Gold just did something it has never done before: traded comfortably above $5,000 an ounce. And if Wall Street’s biggest banks are right, this is the middle of the move — not the end.
Gold futures rose $43 on Friday to $5,040, pushing further above the psychologically massive $5,000 level that traders have been eyeing for months. The week has been bumpy — gold is actually down about $9.50 since Monday — but the broader trajectory is unmistakable. A year ago, gold was trading around $2,900. It’s now up over 70% in roughly 12 months, making it one of the best-performing major assets on the planet.

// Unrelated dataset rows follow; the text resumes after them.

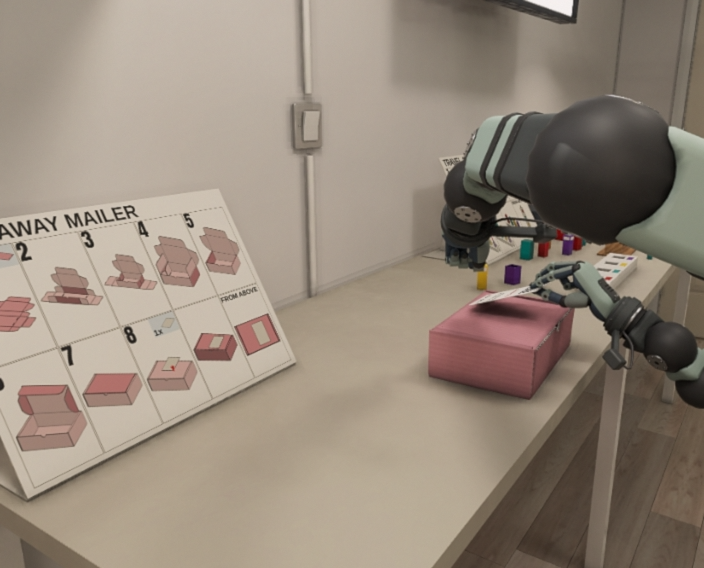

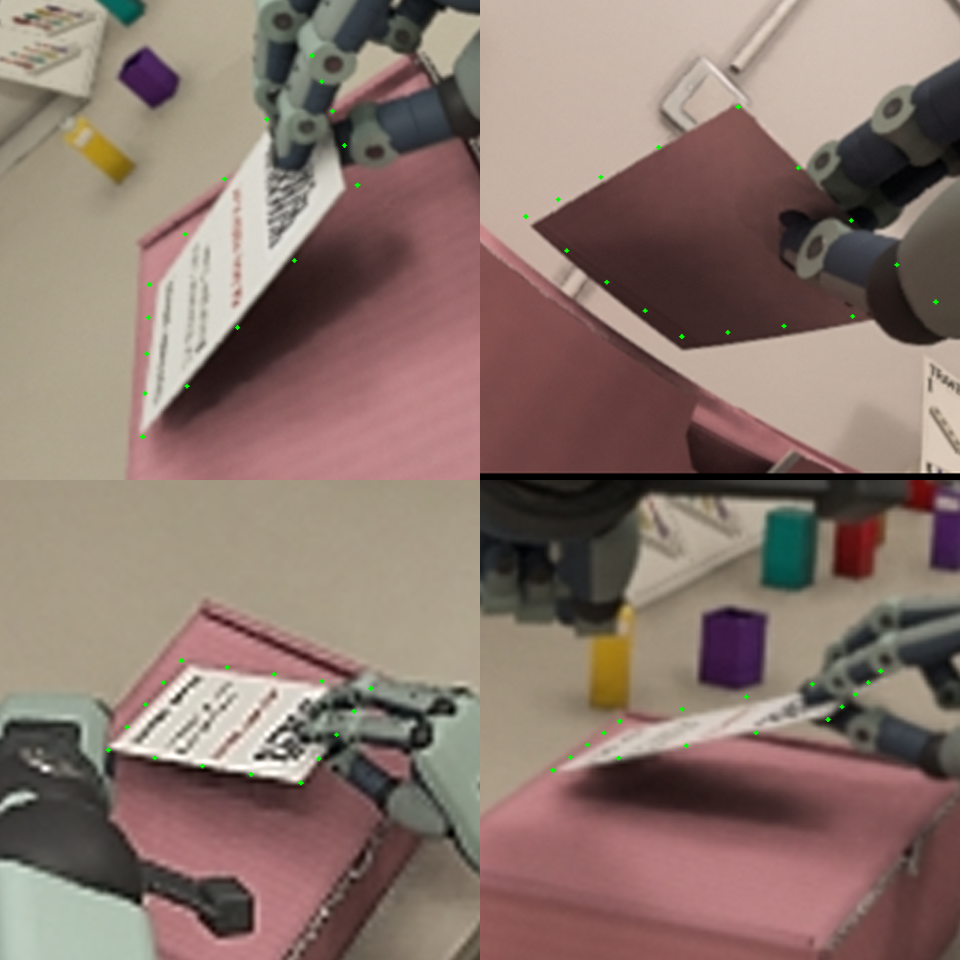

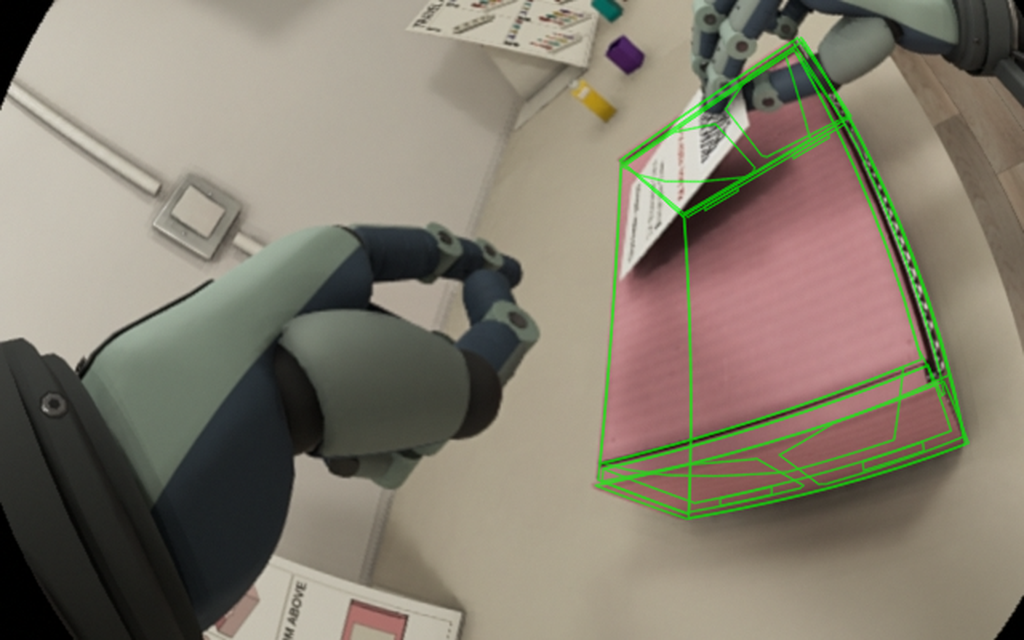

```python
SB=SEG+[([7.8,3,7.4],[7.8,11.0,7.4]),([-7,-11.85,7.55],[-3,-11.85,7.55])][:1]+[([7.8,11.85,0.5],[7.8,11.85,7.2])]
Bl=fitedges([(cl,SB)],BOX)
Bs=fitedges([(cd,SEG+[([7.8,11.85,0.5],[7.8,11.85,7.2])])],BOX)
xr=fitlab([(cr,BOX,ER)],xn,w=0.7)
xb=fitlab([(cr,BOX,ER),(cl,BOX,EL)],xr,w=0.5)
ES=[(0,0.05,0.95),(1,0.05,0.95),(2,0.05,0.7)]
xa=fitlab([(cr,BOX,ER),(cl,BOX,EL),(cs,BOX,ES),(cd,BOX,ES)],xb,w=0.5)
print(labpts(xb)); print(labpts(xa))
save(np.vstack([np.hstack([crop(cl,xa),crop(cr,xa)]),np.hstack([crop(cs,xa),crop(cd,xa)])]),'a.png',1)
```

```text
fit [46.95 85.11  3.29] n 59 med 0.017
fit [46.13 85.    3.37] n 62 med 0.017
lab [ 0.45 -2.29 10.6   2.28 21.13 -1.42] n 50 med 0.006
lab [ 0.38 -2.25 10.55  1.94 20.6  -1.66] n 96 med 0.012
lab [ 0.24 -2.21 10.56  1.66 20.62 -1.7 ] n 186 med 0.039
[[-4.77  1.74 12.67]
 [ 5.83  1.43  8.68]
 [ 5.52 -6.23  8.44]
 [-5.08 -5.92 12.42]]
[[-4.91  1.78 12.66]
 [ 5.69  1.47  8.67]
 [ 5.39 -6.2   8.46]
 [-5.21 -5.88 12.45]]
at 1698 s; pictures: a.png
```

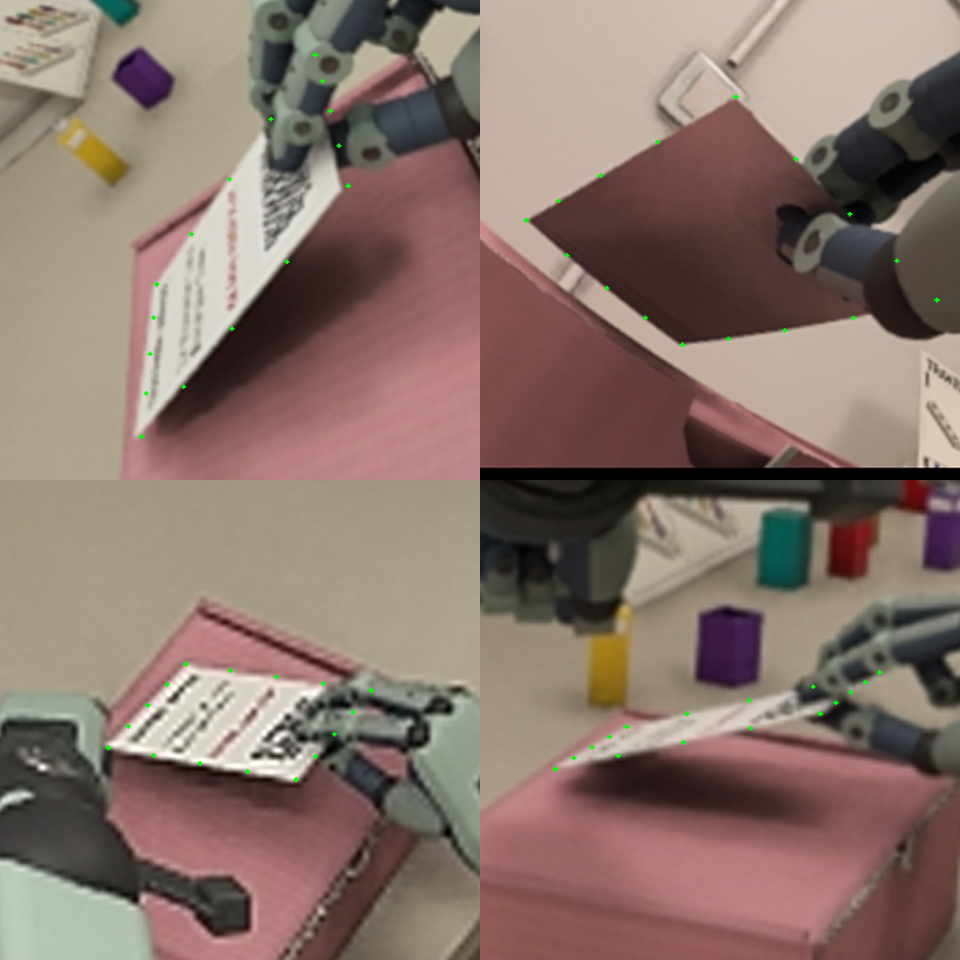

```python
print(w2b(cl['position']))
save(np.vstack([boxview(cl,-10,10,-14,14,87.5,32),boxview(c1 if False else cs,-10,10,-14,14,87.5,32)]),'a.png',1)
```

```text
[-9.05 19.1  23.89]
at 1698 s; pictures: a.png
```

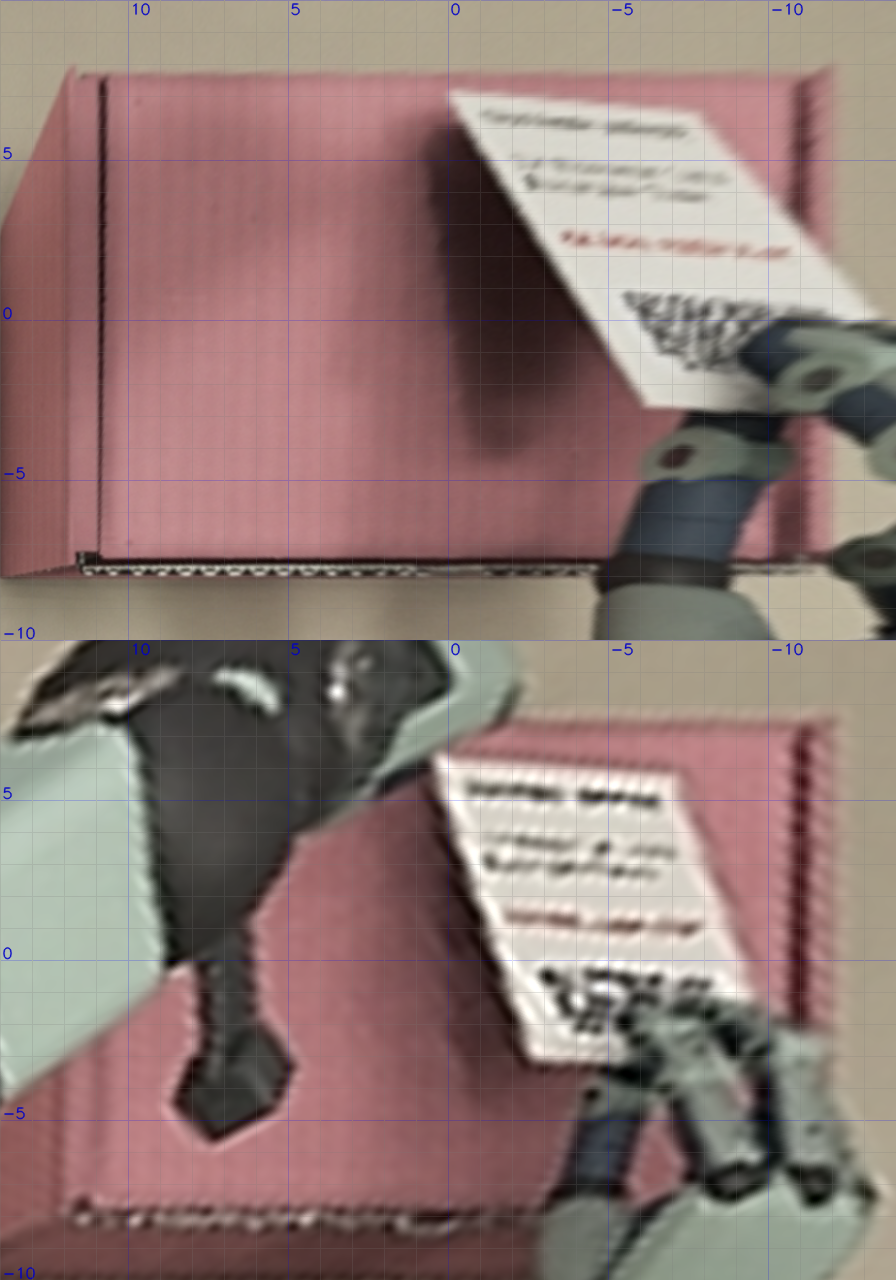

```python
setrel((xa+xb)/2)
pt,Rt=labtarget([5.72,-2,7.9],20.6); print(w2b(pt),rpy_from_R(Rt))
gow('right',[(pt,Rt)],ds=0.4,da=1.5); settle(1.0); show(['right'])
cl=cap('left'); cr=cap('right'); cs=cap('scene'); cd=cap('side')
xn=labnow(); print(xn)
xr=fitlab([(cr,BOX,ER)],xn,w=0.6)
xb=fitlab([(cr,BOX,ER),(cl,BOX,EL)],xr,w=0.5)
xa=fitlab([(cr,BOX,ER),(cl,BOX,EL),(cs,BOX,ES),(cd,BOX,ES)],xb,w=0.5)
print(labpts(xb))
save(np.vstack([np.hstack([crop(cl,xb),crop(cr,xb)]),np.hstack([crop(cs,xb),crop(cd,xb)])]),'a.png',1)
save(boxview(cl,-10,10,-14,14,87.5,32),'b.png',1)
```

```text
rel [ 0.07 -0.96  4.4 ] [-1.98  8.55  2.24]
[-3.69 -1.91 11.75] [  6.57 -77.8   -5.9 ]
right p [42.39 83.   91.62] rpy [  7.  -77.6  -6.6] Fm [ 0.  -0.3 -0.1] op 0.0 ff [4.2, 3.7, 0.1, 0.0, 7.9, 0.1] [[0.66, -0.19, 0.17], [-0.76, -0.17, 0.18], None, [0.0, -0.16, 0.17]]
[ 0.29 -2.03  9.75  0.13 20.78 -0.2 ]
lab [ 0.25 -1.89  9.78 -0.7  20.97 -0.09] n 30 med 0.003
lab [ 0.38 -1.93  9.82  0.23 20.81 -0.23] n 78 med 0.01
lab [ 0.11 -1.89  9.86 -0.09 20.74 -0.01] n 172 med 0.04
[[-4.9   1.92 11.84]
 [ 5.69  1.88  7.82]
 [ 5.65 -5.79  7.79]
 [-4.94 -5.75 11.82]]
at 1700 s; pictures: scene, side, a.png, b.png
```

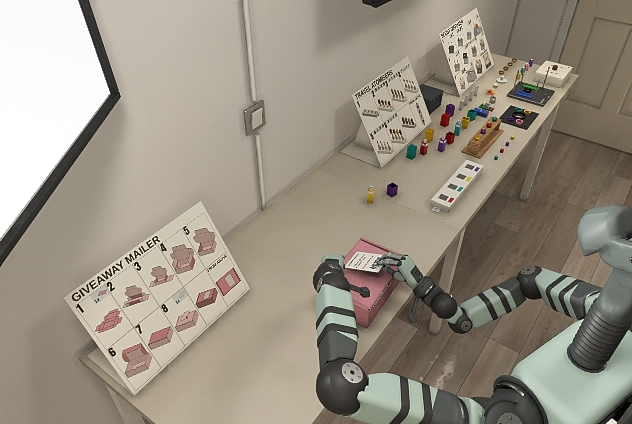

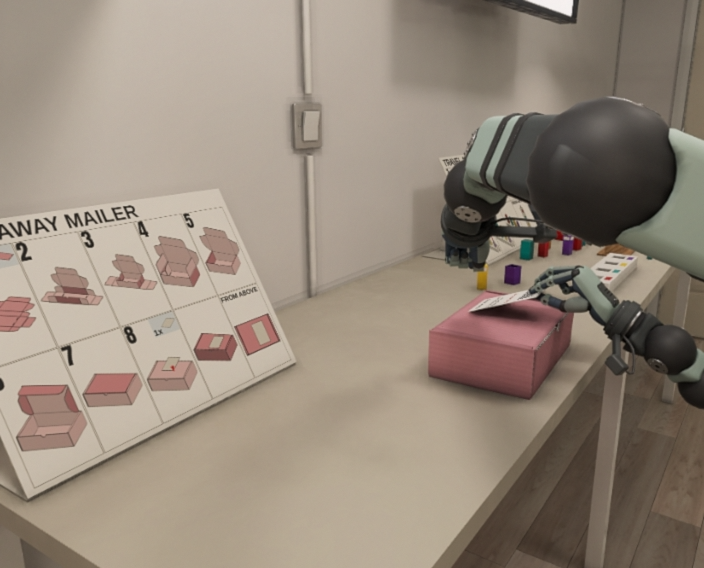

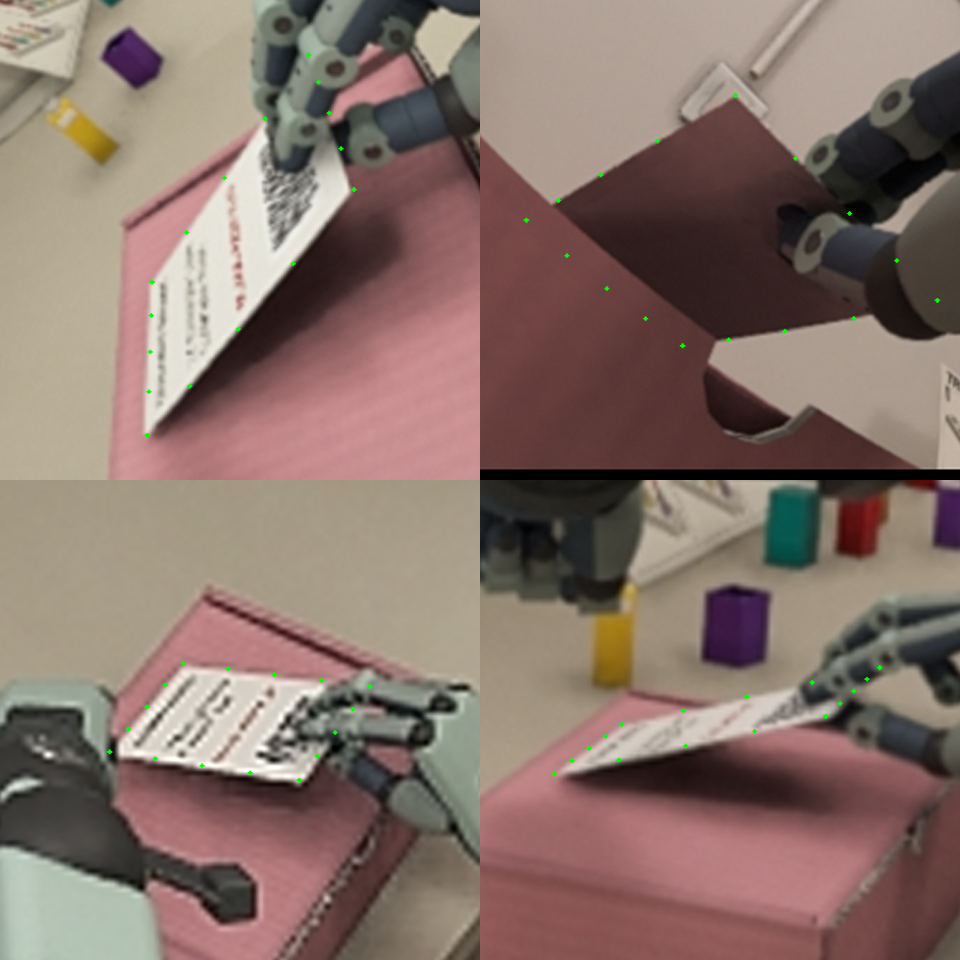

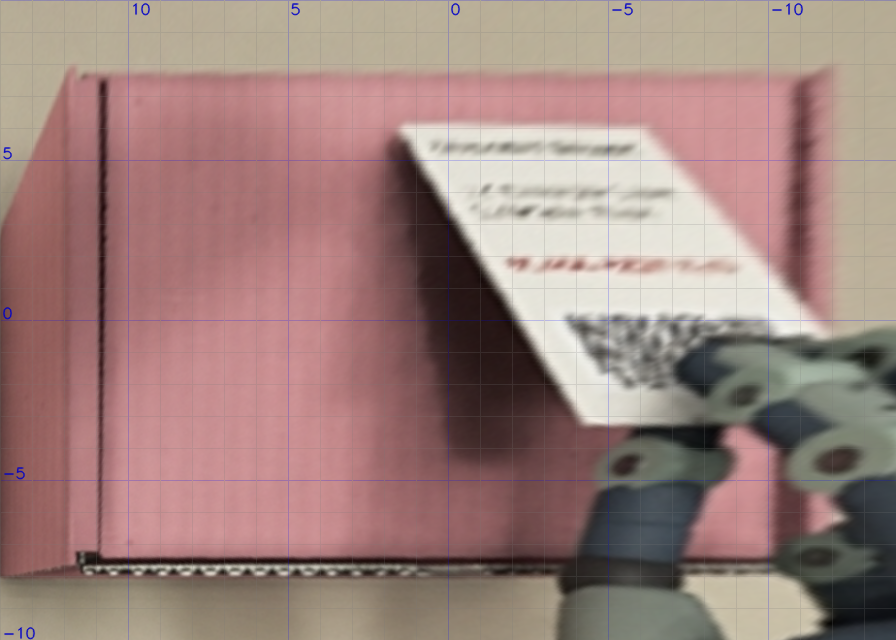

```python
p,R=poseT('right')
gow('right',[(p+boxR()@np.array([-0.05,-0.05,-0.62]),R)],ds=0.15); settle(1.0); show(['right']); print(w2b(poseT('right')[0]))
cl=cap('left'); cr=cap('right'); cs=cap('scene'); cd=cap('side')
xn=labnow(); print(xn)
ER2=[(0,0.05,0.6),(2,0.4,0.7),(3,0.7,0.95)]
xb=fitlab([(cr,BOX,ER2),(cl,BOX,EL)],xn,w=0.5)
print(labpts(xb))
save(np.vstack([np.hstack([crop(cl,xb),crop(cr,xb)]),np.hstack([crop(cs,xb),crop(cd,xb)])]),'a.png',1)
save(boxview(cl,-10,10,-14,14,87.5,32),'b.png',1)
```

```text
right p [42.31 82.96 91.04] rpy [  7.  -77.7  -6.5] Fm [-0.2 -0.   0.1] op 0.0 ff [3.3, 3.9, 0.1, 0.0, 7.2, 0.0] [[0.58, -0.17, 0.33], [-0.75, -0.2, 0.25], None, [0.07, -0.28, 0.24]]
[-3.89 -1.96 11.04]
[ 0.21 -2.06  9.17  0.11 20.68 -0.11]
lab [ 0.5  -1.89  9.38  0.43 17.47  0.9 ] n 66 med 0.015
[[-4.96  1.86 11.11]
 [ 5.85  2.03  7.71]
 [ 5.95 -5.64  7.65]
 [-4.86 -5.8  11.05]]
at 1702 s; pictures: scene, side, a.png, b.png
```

The analyst targets read like science fiction from two years ago. UBS has a high-end target of $5,400 for 2026. J.P. Morgan and Goldman Sachs are calling for an average around $5,055 by year-end. HSBC is anchored at $5,000. But the real eye-openers are the outlier calls: SAMCO Securities sees gold testing $7,000, and SBG Securities published a target of $10,000 — not someday, but within the next few years. Ed Yardeni of Yardeni Research agrees, targeting $6,000 by year-end 2026 and $10,000 by end of 2029.
What’s driving this? Three forces that aren’t going away anytime soon. First, central banks are buying gold at a pace that would make Fort Knox blush — 863 tonnes in 2025, with another 850 tonnes expected this year. China, India, and emerging market central banks are diversifying away from dollar reserves, and gold is the beneficiary. Second, geopolitical risk is elevated everywhere you look — from U.S.-Iran tensions pushing oil to six-month highs to the tariff chaos now playing out in the Supreme Court. Third, the interest rate picture is turning bullish for gold. Markets are pricing in two Fed rate cuts this year, and SBG argues that if we get three, gold could accelerate toward $7,000 by December.
Here’s the thing about gold at $5,000: it still represents a fraction of global financial assets. The entire gold market is roughly $16-17 trillion. U.S. Treasuries alone are over $30 trillion. When institutional allocators decide they need more portfolio insurance — and the macro backdrop is screaming that they should — the flows into gold could dwarf what we’ve already seen.
The trade isn’t just physical gold, either. Mining stocks (GDX), gold streaming companies like Franco-Nevada and Wheaton Precious Metals, and even silver (which just crossed $80) are all riding the wave. If you’ve been watching gold from the sidelines thinking you missed it, the biggest banks in the world are telling you the move hasn’t even hit halftime yet.